Kann ein Mann mit Lipödem operiert werden?

Grundsätzlich ist die Liposuktion auch bei Männern das therapeutische Mittel der Wahl. Besteht jedoch eine begleitende Adipositas, muss diese zuerst behandelt werden, bevor eine operative Versorgung des Lipödems in Betracht gezogen werden kann.

Warum ist das Lipödem bei Männern so viel seltener?

Der Chromosomendefekt bricht bei männlichen Nachfahren weitestgehend nicht aus. Die Forschung deutet auf das hormonelle Milieu als entscheidenden Faktor hin: Die östrogenbeeinflusste Fettstoffwechseldynamik, die bei Frauen zu unkontrolliertem Fettzellwachstum führt, fehlt beim männlichen Hormonprofil in dieser Form.

Kann ein Vater seinem Kind das Lipödem vererben?

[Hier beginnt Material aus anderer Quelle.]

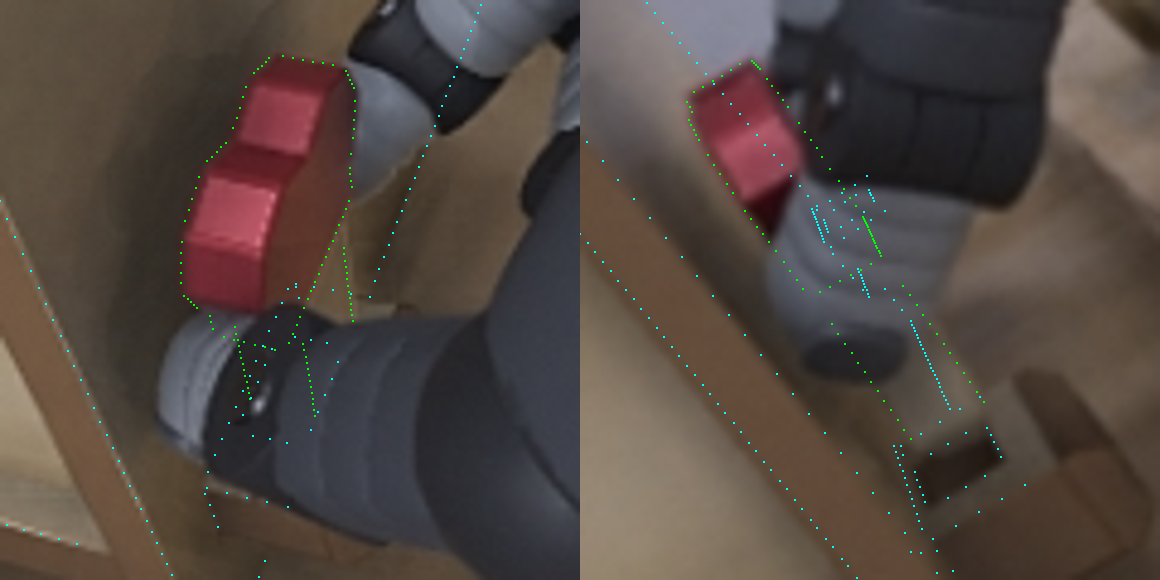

Ja. Der Gendefekt liegt auf Autosomen und wird unabhängig vom Geschlecht weitergegeben. Auch ein Vater, der selbst nicht erkrankt ist, kann Träger der Anlage sein und diese an seine Töchter weitergeben.

Fazit: Männer und Lipödem – selten, aber möglich

Das Lipödem ist eine fast ausnahmslos weibliche Erkrankung. Lediglich etwa 5 % der Betroffenen sind Männer – in Dr. Lipps gesamter Praxisgeschichte begegneten ihr nur zwei männliche Patienten mit gesicherter Diagnose. Die Ursache liegt in der Genetik: Obwohl der Defekt geschlechtsunabhängig vererbt wird, bricht er bei Männern kaum aus. Das hormonelle Profil des männlichen Körpers scheint dabei eine schützende Rolle zu spielen.

Dennoch gilt: Ein Mann mit symmetrischen, schmerzhaften Fettablagerungen an Armen und Beinen, die sich trotz Sport und Ernährungsumstellung nicht verändern, sollte ärztlichen Rat suchen – auch wenn ein Lipödem statistisch unwahrscheinlich ist.

Als Lipödem-Spezialistin und selbst Betroffene weiß Dr. med. Anna-Theresa Lipp, wie individuell diese Erkrankung ist. Die Inhalte dieses Artikels ersetzen keine persönliche ärztliche Beratung – bei konkreten Beschwerden empfiehlt Dr. Lipp stets das direkte Gespräch.